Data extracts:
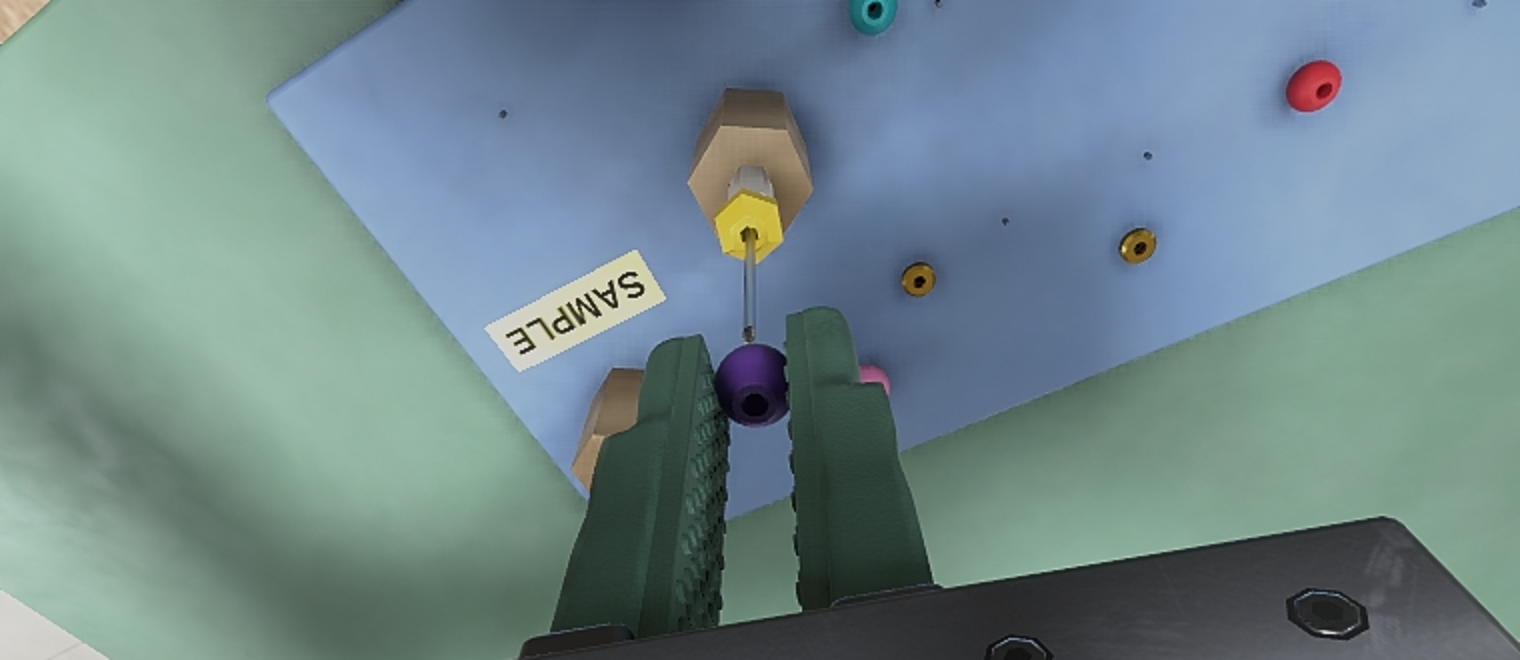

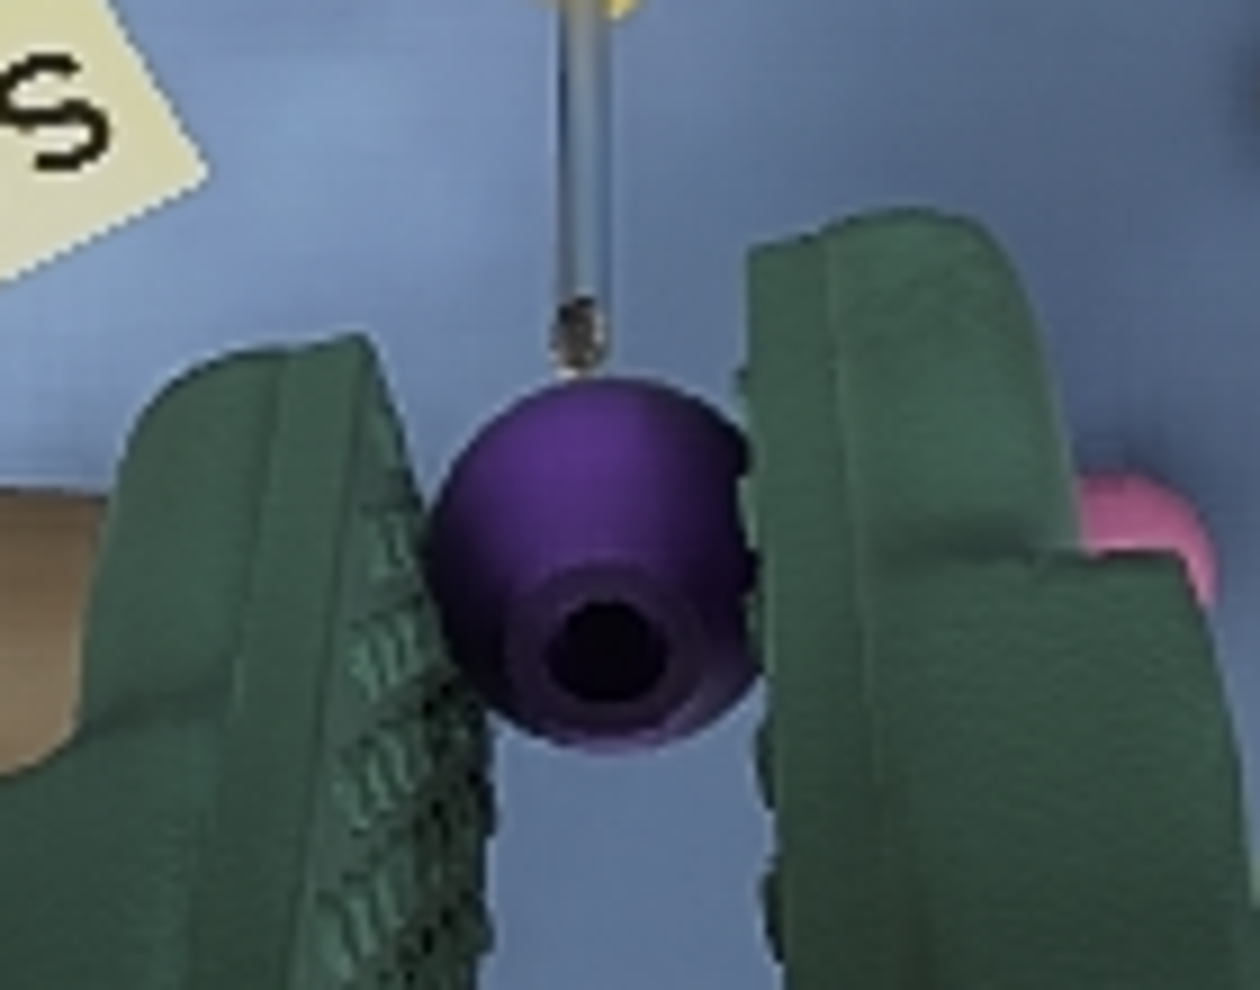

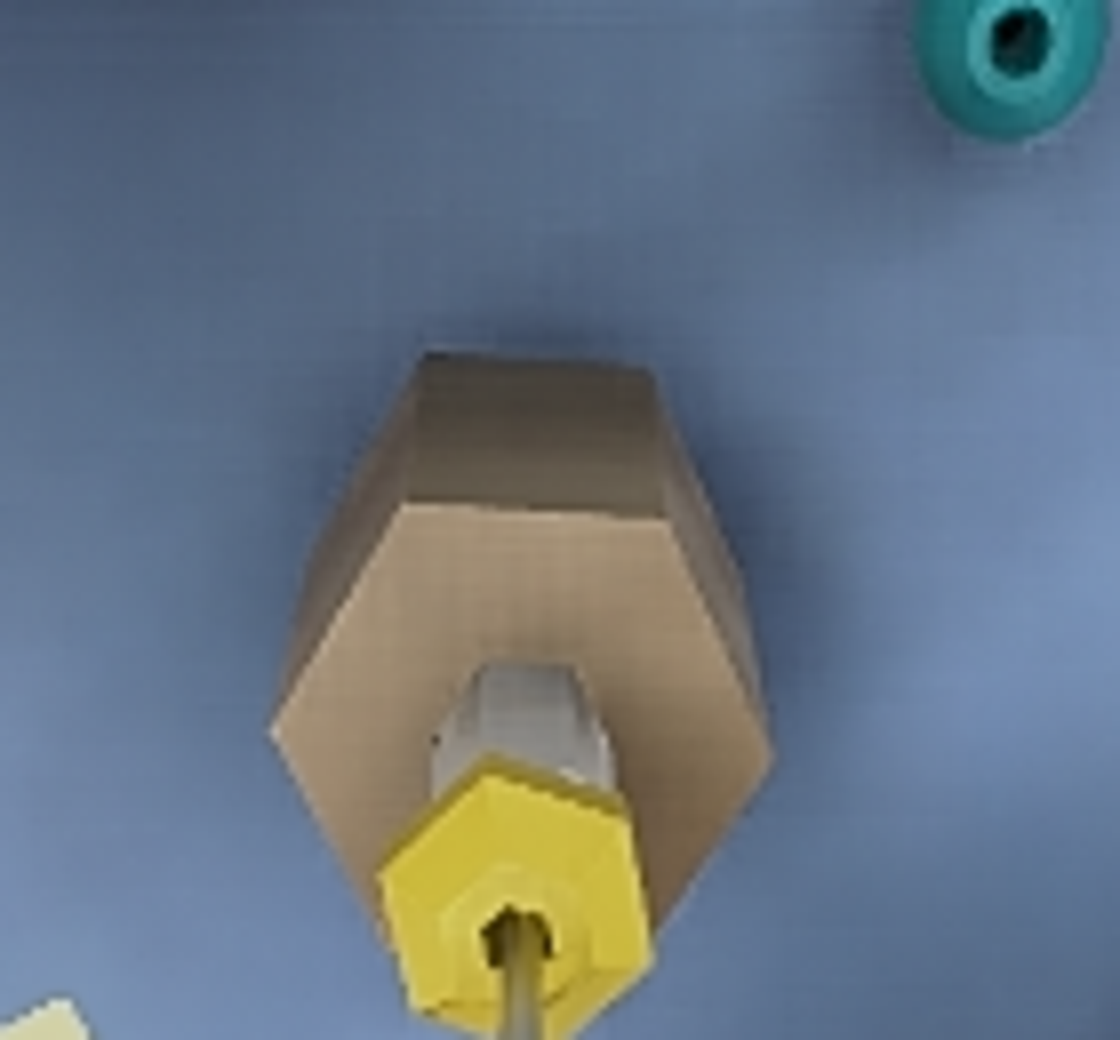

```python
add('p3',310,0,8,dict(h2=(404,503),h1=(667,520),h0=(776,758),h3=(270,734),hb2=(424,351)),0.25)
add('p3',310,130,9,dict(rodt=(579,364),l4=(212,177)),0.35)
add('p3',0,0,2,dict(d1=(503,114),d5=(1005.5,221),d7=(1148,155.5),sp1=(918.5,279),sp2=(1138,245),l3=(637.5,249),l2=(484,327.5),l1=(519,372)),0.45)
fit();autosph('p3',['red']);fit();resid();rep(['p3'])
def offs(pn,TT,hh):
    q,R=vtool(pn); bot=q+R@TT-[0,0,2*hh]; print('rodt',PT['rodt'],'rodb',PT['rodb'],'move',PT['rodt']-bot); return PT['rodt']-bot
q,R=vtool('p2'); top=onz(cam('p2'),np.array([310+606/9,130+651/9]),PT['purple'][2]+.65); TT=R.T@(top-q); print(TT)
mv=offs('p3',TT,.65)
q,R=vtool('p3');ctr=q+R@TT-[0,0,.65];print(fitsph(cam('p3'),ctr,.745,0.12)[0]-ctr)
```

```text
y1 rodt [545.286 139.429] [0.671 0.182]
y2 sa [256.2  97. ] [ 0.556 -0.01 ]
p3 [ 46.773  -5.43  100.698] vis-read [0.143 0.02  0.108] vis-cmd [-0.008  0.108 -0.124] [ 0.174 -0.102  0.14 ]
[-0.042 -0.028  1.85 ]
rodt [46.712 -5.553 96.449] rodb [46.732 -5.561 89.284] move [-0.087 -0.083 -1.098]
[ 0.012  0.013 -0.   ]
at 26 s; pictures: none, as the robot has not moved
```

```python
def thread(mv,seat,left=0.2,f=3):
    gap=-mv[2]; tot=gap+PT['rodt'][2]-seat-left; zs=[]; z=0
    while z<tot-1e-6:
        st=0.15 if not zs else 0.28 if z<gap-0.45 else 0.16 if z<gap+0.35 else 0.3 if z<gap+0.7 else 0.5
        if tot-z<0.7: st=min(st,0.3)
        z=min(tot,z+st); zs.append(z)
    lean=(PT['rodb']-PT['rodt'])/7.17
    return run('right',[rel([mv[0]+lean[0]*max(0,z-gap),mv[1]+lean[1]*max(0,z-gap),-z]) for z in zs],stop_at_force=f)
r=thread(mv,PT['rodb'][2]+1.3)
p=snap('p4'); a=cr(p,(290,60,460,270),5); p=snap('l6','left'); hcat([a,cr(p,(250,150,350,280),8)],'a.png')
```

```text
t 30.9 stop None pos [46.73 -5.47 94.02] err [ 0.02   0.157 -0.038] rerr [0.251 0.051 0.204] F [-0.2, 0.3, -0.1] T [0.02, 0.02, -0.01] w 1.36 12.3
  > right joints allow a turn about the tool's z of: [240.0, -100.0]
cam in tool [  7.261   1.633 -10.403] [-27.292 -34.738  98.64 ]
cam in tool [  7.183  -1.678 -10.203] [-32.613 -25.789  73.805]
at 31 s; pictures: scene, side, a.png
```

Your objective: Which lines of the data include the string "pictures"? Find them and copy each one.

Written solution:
at 26 s; pictures: none, as the robot has not moved
at 31 s; pictures: scene, side, a.png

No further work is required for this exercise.